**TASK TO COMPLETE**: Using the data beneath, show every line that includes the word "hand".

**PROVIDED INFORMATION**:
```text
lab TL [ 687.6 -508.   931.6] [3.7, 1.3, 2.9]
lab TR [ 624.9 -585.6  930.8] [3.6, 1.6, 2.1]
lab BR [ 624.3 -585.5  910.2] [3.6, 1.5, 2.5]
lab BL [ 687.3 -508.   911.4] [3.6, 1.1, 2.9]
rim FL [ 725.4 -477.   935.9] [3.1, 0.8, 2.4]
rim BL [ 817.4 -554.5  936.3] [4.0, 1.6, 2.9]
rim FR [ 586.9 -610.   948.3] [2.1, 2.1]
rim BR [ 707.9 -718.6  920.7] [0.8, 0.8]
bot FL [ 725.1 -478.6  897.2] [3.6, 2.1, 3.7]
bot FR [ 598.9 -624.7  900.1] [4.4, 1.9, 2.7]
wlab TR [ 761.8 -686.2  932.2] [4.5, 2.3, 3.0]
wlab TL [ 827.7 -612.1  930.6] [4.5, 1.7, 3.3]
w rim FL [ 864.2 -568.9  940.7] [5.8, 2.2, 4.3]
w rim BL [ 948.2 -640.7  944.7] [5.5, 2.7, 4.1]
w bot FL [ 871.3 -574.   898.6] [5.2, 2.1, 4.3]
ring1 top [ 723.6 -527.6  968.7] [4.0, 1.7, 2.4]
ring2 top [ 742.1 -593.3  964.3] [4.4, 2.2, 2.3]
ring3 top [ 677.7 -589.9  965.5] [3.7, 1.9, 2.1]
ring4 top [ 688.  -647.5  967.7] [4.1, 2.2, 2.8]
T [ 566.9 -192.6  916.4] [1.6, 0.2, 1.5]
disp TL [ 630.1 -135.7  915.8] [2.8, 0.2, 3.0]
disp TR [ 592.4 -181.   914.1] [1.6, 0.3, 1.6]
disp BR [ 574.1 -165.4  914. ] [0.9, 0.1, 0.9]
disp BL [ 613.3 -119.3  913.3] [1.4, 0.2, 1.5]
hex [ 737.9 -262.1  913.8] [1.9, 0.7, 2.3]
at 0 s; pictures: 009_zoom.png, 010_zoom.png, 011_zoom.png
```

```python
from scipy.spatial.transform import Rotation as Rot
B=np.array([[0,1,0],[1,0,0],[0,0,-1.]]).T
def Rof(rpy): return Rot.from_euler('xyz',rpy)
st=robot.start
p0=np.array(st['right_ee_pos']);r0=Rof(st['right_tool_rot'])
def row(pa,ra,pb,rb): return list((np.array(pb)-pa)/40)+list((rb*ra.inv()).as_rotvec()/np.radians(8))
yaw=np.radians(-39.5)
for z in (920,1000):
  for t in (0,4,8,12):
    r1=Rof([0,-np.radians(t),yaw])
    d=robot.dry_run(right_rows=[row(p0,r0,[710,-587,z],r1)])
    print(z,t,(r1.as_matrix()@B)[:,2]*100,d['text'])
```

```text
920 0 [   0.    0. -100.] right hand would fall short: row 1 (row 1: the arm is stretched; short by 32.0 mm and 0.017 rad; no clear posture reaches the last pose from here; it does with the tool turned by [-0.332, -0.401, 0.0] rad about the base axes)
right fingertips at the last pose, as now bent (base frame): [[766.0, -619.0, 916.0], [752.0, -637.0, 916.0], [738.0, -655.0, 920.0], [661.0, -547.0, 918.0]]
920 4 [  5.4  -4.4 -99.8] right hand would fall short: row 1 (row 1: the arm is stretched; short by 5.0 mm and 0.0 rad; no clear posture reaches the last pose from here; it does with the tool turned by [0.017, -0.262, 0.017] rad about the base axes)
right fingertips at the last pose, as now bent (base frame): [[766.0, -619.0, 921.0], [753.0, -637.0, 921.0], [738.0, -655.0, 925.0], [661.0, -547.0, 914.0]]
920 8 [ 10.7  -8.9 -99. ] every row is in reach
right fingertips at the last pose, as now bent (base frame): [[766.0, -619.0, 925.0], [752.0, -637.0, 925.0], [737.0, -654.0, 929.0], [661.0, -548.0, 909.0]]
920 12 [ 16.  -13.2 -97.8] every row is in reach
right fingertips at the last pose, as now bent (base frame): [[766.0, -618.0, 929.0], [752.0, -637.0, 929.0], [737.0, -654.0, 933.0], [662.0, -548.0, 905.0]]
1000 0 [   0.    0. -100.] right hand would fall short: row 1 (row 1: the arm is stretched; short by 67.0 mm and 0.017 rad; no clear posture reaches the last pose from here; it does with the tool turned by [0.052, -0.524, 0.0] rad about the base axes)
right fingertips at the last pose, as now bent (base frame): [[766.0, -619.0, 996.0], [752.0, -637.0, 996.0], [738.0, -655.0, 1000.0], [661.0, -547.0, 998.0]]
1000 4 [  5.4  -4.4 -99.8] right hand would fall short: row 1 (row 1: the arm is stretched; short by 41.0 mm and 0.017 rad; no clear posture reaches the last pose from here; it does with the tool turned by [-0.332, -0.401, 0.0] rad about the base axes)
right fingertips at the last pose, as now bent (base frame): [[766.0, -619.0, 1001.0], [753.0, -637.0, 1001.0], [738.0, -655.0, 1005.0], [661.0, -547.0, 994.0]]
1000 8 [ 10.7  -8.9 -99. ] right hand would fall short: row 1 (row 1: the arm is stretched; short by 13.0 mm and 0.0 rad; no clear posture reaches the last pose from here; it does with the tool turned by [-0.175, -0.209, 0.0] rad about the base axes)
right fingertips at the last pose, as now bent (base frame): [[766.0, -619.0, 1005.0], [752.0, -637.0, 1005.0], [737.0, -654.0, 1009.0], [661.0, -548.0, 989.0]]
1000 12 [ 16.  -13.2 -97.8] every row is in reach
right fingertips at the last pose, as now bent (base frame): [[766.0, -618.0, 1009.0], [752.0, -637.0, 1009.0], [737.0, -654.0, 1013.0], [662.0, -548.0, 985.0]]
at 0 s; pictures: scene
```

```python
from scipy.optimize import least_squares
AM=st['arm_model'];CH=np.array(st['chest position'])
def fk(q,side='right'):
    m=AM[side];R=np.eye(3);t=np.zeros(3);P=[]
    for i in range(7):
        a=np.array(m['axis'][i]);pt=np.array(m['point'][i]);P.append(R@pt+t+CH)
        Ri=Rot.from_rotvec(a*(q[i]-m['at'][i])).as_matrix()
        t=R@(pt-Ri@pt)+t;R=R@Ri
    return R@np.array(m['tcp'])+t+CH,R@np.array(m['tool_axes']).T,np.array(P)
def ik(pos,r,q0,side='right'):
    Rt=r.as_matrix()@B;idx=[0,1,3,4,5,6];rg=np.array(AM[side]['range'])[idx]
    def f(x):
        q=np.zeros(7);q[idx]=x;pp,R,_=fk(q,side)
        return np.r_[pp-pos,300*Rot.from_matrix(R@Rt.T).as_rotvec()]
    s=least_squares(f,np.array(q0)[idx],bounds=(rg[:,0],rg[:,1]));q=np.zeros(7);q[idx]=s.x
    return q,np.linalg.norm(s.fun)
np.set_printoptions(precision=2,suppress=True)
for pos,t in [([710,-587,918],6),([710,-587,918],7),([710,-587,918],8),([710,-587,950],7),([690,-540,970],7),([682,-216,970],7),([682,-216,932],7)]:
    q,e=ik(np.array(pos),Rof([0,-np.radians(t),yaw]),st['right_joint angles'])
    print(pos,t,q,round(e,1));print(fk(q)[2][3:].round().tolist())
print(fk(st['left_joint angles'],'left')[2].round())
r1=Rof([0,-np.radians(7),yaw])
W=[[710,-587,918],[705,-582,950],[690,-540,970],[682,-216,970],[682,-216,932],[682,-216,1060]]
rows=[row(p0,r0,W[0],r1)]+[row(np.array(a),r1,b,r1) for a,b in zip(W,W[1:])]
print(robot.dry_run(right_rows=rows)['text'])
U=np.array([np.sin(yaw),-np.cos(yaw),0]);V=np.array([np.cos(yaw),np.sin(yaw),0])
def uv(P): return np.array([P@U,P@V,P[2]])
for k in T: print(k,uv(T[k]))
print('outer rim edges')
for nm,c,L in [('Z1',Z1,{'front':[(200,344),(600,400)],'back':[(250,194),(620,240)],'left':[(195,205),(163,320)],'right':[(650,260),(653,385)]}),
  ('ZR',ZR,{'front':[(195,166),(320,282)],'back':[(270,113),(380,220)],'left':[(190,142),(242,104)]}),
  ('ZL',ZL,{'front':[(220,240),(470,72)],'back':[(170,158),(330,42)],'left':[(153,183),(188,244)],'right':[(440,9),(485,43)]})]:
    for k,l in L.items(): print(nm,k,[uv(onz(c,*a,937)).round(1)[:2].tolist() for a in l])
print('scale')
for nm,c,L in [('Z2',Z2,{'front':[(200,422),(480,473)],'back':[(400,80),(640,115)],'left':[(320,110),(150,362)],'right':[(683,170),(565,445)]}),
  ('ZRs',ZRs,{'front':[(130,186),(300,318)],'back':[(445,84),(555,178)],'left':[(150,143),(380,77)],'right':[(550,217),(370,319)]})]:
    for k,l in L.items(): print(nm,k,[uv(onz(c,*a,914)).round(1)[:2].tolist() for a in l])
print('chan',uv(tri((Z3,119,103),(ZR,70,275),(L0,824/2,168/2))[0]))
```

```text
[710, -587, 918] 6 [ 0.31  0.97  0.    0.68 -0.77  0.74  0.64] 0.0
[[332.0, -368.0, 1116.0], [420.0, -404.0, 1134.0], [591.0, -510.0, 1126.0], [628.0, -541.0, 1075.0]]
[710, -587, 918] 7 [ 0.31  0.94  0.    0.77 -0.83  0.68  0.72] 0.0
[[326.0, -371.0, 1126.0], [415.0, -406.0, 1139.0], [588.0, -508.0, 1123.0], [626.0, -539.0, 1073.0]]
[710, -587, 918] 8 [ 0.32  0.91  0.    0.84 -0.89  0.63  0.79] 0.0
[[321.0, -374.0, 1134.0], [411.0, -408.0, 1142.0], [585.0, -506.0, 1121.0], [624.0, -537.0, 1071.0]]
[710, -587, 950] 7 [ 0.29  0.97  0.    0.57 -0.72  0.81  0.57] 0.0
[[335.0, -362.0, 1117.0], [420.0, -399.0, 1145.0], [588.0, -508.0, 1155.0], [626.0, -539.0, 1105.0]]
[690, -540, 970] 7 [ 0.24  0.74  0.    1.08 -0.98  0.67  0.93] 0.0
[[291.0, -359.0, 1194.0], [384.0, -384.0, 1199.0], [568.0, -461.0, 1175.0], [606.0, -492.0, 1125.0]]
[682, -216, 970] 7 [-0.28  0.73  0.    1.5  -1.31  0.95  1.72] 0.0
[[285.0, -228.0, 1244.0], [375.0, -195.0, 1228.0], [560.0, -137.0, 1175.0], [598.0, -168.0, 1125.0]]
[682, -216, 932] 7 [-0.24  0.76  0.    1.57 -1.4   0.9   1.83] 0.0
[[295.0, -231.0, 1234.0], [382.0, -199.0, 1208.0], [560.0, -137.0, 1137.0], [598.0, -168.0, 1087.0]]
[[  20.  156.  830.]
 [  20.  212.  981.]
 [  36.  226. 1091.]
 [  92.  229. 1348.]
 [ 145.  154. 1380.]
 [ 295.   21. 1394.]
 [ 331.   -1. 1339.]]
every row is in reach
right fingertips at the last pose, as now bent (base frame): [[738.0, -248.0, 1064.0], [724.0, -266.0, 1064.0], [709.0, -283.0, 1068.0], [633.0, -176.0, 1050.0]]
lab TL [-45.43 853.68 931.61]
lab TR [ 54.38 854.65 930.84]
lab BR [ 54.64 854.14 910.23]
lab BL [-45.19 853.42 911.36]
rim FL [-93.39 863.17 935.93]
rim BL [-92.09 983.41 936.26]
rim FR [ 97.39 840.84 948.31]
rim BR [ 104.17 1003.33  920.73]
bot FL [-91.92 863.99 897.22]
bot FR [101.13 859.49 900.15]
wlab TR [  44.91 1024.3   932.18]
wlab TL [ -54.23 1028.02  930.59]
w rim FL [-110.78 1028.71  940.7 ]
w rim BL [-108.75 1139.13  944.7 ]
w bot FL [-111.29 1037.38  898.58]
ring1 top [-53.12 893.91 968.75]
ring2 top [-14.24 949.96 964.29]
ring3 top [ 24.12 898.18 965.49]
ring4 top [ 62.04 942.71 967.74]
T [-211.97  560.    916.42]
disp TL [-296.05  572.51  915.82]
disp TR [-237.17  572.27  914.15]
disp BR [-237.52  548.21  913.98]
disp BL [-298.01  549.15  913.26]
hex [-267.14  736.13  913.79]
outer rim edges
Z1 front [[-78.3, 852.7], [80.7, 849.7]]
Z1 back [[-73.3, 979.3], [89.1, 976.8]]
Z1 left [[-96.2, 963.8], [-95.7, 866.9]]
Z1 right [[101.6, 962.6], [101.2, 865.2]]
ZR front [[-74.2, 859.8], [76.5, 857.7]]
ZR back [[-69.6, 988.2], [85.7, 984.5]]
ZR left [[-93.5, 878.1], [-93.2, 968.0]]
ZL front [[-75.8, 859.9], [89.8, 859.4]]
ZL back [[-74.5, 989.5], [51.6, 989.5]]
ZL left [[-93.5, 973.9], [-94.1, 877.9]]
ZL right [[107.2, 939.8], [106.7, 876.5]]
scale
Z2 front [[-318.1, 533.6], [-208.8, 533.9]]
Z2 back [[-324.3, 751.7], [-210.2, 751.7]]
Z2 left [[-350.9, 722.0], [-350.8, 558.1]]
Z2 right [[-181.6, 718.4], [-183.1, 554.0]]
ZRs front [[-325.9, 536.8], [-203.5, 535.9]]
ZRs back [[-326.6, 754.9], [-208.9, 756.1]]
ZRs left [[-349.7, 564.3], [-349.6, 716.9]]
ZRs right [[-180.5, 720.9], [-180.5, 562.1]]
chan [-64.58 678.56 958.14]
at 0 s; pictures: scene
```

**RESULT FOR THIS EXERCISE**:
920 0 [   0.    0. -100.] right hand would fall short: row 1 (row 1: the arm is stretched; short by 32.0 mm and 0.017 rad; no clear posture reaches the last pose from here; it does with the tool turned by [-0.332, -0.401, 0.0] rad about the base axes)
920 4 [  5.4  -4.4 -99.8] right hand would fall short: row 1 (row 1: the arm is stretched; short by 5.0 mm and 0.0 rad; no clear posture reaches the last pose from here; it does with the tool turned by [0.017, -0.262, 0.017] rad about the base axes)
1000 0 [   0.    0. -100.] right hand would fall short: row 1 (row 1: the arm is stretched; short by 67.0 mm and 0.017 rad; no clear posture reaches the last pose from here; it does with the tool turned by [0.052, -0.524, 0.0] rad about the base axes)
1000 4 [  5.4  -4.4 -99.8] right hand would fall short: row 1 (row 1: the arm is stretched; short by 41.0 mm and 0.017 rad; no clear posture reaches the last pose from here; it does with the tool turned by [-0.332, -0.401, 0.0] rad about the base axes)
1000 8 [ 10.7  -8.9 -99. ] right hand would fall short: row 1 (row 1: the arm is stretched; short by 13.0 mm and 0.0 rad; no clear posture reaches the last pose from here; it does with the tool turned by [-0.175, -0.209, 0.0] rad about the base axes)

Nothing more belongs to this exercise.